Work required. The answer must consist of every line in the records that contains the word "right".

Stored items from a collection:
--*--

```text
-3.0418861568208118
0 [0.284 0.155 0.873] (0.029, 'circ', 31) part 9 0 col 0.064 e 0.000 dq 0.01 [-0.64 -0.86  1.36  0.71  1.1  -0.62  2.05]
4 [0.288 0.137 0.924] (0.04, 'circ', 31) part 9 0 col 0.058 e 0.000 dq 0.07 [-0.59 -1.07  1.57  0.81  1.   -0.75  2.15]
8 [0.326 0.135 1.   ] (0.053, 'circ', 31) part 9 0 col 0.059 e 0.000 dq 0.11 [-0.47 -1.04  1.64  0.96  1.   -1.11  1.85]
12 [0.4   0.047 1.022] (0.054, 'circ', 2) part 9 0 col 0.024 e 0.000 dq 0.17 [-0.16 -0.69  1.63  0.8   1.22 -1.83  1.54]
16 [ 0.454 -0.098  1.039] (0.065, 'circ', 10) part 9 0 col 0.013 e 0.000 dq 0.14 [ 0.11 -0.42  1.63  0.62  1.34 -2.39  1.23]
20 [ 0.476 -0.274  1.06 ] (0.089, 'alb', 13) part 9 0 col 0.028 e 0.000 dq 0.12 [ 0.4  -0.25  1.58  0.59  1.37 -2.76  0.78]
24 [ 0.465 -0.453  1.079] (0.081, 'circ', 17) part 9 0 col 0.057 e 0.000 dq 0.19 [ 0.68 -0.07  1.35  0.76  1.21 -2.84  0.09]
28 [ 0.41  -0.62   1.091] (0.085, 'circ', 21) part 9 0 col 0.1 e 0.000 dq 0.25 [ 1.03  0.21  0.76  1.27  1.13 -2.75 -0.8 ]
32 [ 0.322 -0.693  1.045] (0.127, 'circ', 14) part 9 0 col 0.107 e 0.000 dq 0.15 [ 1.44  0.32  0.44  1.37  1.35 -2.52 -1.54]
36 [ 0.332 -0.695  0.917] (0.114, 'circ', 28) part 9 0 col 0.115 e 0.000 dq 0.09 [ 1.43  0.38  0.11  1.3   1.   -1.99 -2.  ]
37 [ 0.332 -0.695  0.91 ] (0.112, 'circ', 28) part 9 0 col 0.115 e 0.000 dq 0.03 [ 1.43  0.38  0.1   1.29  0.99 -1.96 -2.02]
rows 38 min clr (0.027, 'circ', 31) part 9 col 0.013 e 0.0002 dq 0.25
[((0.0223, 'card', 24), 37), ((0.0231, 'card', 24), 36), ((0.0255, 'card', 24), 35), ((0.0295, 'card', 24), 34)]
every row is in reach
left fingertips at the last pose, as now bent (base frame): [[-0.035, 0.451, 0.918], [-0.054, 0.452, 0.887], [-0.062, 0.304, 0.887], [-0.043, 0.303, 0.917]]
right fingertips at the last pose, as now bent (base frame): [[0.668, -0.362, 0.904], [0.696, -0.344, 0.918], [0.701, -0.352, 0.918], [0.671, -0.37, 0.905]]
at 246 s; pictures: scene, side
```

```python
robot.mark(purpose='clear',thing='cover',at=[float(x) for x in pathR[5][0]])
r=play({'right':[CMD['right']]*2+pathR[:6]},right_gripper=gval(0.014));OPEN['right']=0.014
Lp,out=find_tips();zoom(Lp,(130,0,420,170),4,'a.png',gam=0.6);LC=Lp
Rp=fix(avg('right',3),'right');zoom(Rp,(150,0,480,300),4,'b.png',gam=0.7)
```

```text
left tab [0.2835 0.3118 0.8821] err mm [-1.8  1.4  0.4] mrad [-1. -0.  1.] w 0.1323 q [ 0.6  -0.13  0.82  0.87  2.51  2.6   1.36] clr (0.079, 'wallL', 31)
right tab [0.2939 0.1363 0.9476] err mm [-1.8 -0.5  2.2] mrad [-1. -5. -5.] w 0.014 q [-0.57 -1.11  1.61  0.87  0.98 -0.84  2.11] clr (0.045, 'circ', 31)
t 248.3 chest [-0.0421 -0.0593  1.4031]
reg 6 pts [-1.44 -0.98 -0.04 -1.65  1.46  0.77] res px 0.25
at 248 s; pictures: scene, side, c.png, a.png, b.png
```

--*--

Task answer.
right fingertips at the last pose, as now bent (base frame): [[0.668, -0.362, 0.904], [0.696, -0.344, 0.918], [0.701, -0.352, 0.918], [0.671, -0.37, 0.905]]
r=play({'right':[CMD['right']]*2+pathR[:6]},right_gripper=gval(0.014));OPEN['right']=0.014
Rp=fix(avg('right',3),'right');zoom(Rp,(150,0,480,300),4,'b.png',gam=0.7)
right tab [0.2939 0.1363 0.9476] err mm [-1.8 -0.5  2.2] mrad [-1. -5. -5.] w 0.014 q [-0.57 -1.11  1.61  0.87  0.98 -0.84  2.11] clr (0.045, 'circ', 31)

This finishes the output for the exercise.